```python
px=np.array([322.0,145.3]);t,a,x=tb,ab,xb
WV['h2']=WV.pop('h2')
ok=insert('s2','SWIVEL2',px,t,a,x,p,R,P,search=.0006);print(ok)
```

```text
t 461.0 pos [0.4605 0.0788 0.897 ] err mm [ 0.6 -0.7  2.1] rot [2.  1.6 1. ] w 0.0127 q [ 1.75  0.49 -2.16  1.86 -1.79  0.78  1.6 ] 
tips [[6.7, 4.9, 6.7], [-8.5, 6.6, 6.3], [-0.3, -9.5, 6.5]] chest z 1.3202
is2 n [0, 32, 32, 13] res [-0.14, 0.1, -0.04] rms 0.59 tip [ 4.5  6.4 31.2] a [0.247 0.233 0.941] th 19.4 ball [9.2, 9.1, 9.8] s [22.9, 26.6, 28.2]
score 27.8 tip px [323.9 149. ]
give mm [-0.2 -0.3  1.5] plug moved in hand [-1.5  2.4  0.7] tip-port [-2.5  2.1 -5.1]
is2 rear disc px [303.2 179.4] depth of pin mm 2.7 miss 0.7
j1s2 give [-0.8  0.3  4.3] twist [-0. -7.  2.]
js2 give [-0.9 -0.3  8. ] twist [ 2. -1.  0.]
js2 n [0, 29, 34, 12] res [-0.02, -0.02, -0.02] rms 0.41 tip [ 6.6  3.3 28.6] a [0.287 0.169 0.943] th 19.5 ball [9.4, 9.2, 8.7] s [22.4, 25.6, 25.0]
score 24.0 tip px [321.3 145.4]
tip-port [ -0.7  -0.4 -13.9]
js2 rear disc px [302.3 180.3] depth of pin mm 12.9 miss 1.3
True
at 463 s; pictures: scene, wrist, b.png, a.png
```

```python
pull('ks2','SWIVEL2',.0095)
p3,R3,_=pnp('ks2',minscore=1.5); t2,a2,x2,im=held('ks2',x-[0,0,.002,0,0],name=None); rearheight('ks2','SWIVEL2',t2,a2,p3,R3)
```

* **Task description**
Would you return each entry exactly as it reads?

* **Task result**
```python
px=np.array([322.0,145.3]);t,a,x=tb,ab,xb
WV['h2']=WV.pop('h2')
ok=insert('s2','SWIVEL2',px,t,a,x,p,R,P,search=.0006);print(ok)
```

```text
t 461.0 pos [0.4605 0.0788 0.897 ] err mm [ 0.6 -0.7  2.1] rot [2.  1.6 1. ] w 0.0127 q [ 1.75  0.49 -2.16  1.86 -1.79  0.78  1.6 ] 
tips [[6.7, 4.9, 6.7], [-8.5, 6.6, 6.3], [-0.3, -9.5, 6.5]] chest z 1.3202
is2 n [0, 32, 32, 13] res [-0.14, 0.1, -0.04] rms 0.59 tip [ 4.5  6.4 31.2] a [0.247 0.233 0.941] th 19.4 ball [9.2, 9.1, 9.8] s [22.9, 26.6, 28.2]
score 27.8 tip px [323.9 149. ]
give mm [-0.2 -0.3  1.5] plug moved in hand [-1.5  2.4  0.7] tip-port [-2.5  2.1 -5.1]
is2 rear disc px [303.2 179.4] depth of pin mm 2.7 miss 0.7
j1s2 give [-0.8  0.3  4.3] twist [-0. -7.  2.]
js2 give [-0.9 -0.3  8. ] twist [ 2. -1.  0.]
js2 n [0, 29, 34, 12] res [-0.02, -0.02, -0.02] rms 0.41 tip [ 6.6  3.3 28.6] a [0.287 0.169 0.943] th 19.5 ball [9.4, 9.2, 8.7] s [22.4, 25.6, 25.0]
score 24.0 tip px [321.3 145.4]
tip-port [ -0.7  -0.4 -13.9]
js2 rear disc px [302.3 180.3] depth of pin mm 12.9 miss 1.3
True
at 463 s; pictures: scene, wrist, b.png, a.png
```

```python
pull('ks2','SWIVEL2',.0095)
p3,R3,_=pnp('ks2',minscore=1.5); t2,a2,x2,im=held('ks2',x-[0,0,.002,0,0],name=None); rearheight('ks2','SWIVEL2',t2,a2,p3,R3)
```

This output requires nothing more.